Por otro lado, hemos visto en el cine americano montones de películas de ambiente judicial en las que se dejaba claro que unos abogados de prestigio siempre podían buscarle las triquiñuelas al sistema para salvar a los poderosos. Aunque, como se trataba de cine, a veces ganaba el abogado pobre y prevalecía la justicia, se veía como el acusado rico era preparado por sus letrados sobre lo que tenía que decir, cómo vestirse, qué actitud tomar, cuándo no contestar, etc. Se buscaba la salvación del acusado por más que se supiera que era absolutamente culpable. Los abogados defensores están para eso, dicen.

 

Y en todo esto pensaba yo al verlo a usted este fin de semana y al leer lo que se ha filtrado de su declaración. Su llegada al juzgado en un cochecito de gama baja, cuando lo hemos visto en impresionantes coches y sabemos que vive en una casa que ha costado varios millones de euros; elegir llegar, al menos, los últimos metros, andando despacio, cuando bien que corría hace unos días huyendo de los periodistas; vestirse elegante pero sencillo; hablar con los informadores para decir unas palabras que huelen cosa repetida cien veces frente a un espejo; insistir en echarle todas las culpas a su socio, como si usted, presuntamente, no hubiera estado allí siempre, como si no hubiese ocurrido que hasta su suegro, el Rey, le hubiese dicho que dejara de una vez todos eso negocios tan lucrativos.

 

Da la impresión de que hasta el último detalle ha sido preparado a fondo por esos abogados tan competentes. Todo suena a ensayado, a aconsejado por los que saben de esto de la justicia.

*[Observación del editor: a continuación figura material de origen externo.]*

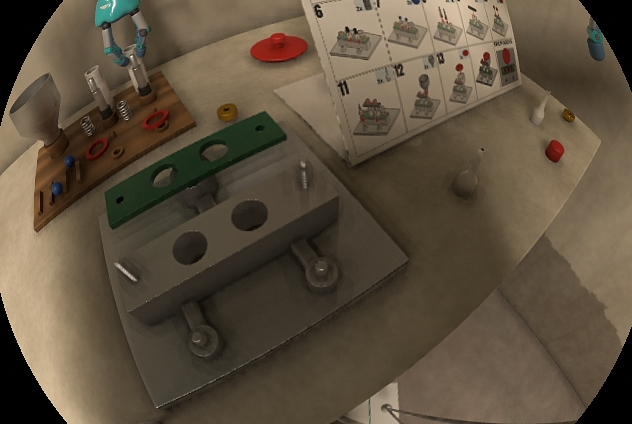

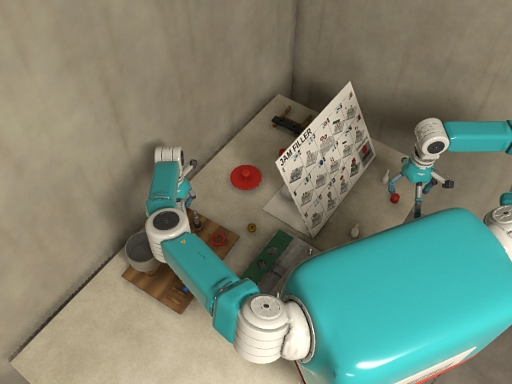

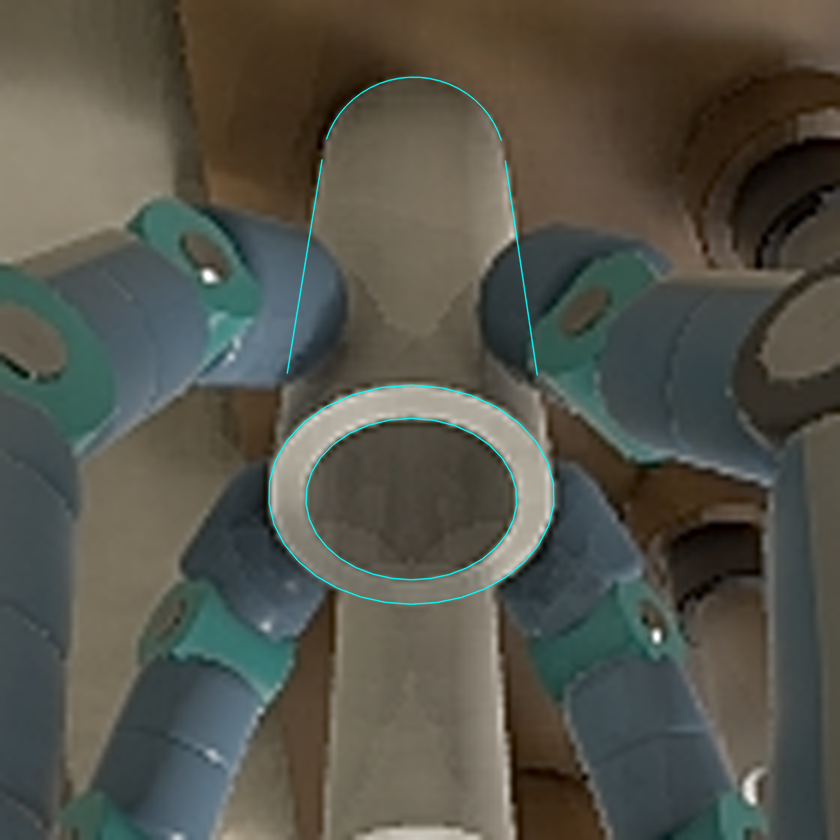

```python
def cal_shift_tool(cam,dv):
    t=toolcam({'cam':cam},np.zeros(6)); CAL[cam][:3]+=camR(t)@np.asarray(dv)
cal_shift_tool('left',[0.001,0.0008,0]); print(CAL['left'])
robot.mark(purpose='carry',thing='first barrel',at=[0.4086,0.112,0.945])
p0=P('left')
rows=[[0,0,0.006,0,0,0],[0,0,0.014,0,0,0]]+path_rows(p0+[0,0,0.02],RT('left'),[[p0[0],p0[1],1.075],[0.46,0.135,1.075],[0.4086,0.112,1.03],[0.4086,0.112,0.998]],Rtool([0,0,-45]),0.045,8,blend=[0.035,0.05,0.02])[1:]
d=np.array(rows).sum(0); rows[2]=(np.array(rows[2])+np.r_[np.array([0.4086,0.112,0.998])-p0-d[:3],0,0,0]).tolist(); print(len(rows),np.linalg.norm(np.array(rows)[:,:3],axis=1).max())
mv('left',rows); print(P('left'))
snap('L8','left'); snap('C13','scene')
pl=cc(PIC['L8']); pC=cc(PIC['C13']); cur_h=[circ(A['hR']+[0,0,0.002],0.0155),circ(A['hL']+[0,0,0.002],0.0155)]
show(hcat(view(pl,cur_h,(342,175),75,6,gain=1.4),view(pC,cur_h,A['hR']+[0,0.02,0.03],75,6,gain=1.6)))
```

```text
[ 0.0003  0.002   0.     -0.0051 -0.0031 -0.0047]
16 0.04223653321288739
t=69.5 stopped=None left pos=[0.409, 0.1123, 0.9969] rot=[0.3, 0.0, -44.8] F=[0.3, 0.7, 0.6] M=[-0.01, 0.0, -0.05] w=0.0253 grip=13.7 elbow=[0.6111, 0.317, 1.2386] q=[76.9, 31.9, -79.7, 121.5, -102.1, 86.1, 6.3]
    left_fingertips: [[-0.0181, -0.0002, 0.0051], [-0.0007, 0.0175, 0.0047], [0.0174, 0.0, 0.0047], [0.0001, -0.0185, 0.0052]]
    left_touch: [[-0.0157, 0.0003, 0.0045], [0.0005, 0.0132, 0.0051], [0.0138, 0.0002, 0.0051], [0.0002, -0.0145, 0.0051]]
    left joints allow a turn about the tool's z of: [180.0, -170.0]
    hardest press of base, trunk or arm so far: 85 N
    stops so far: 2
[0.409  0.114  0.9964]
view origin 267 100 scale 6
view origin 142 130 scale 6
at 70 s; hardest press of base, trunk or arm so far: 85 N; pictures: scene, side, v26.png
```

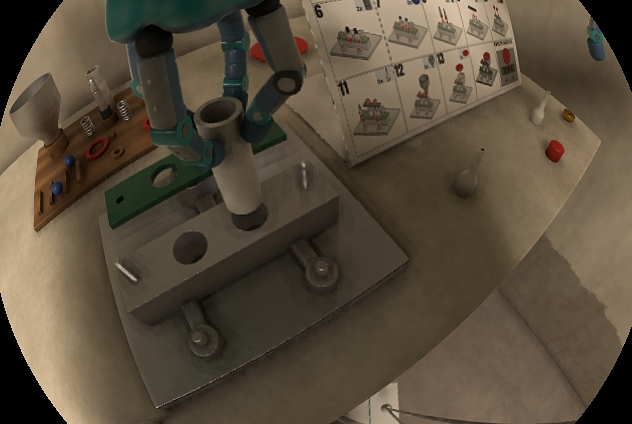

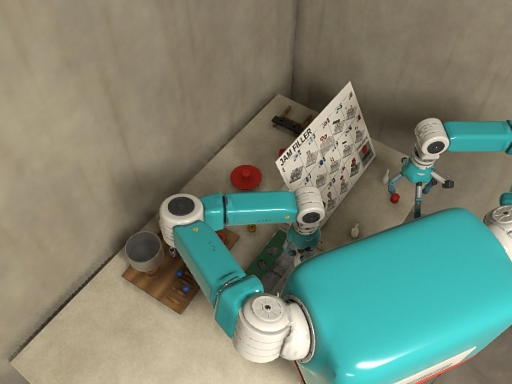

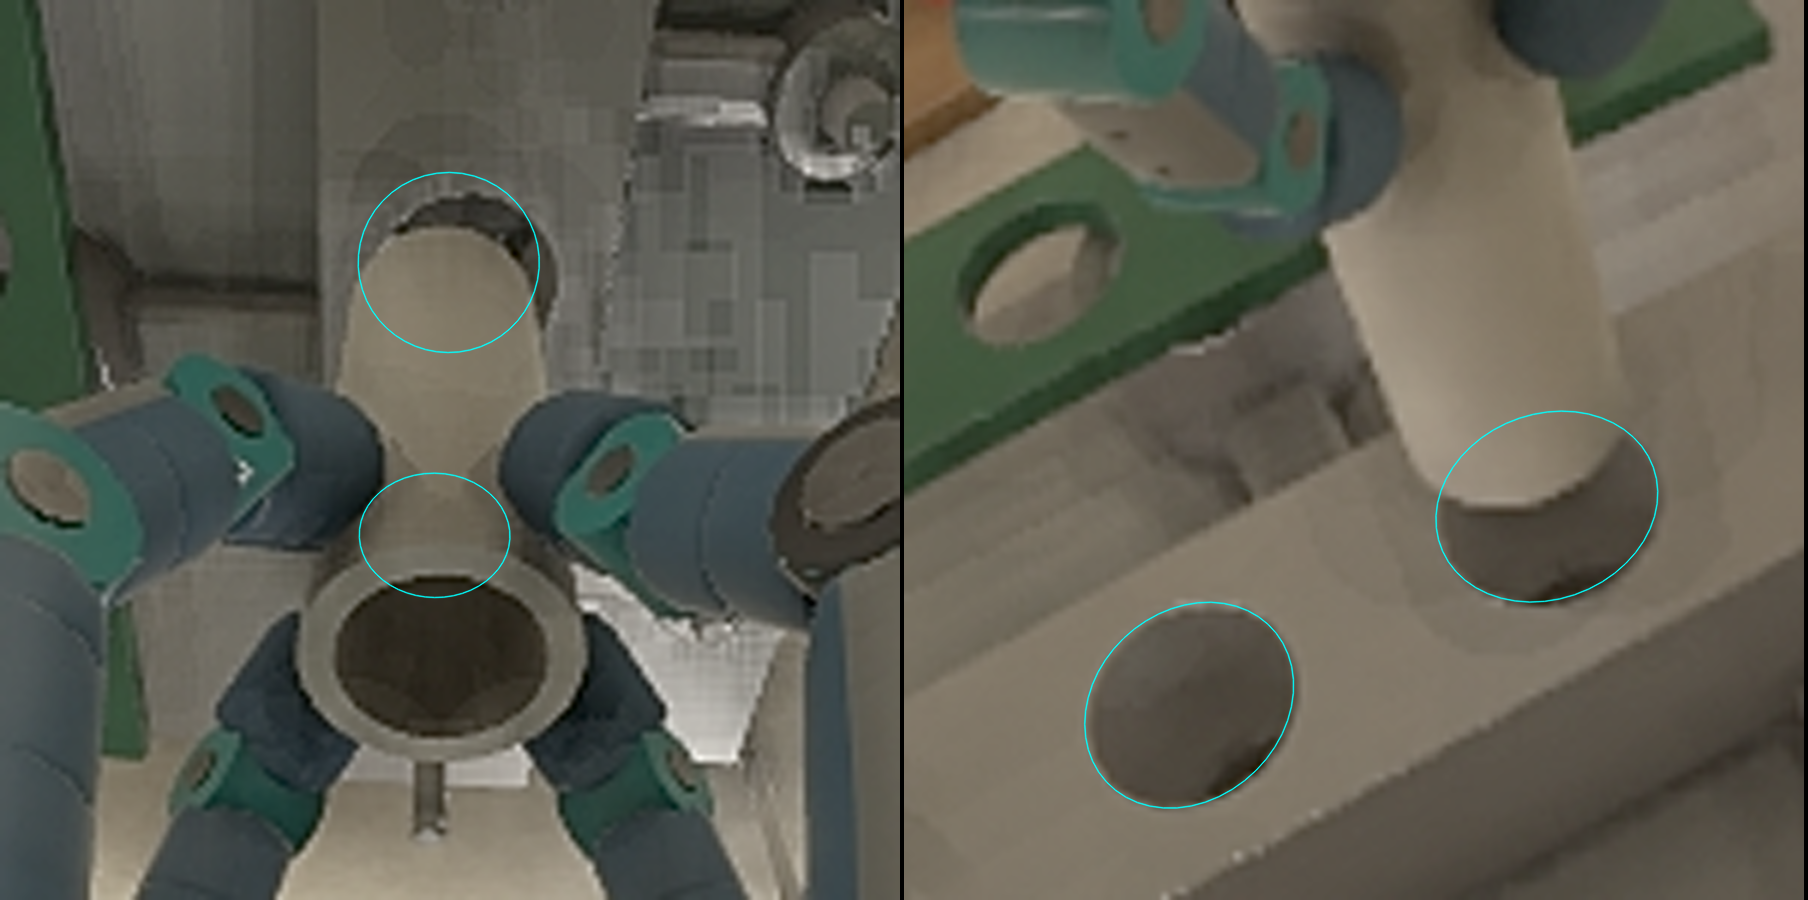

Y uno no deja de pensar en los delincuentes desgraciados que están en la cárcel por robar un banco, por traficar con algo de droga o por otros delitos de unos miles de euros, porque el abogado que les tocó era una persona sin experiencia que no ensayó a fondo lo que tendría que hacer y decir. Incluso no tendrían forma física para aguantar un interrogatorio y las tensiones de tantas horas, como un deportista de su talla.

 

¿Habrá usted convencido al juez? A mí, muy poco. Lo siento.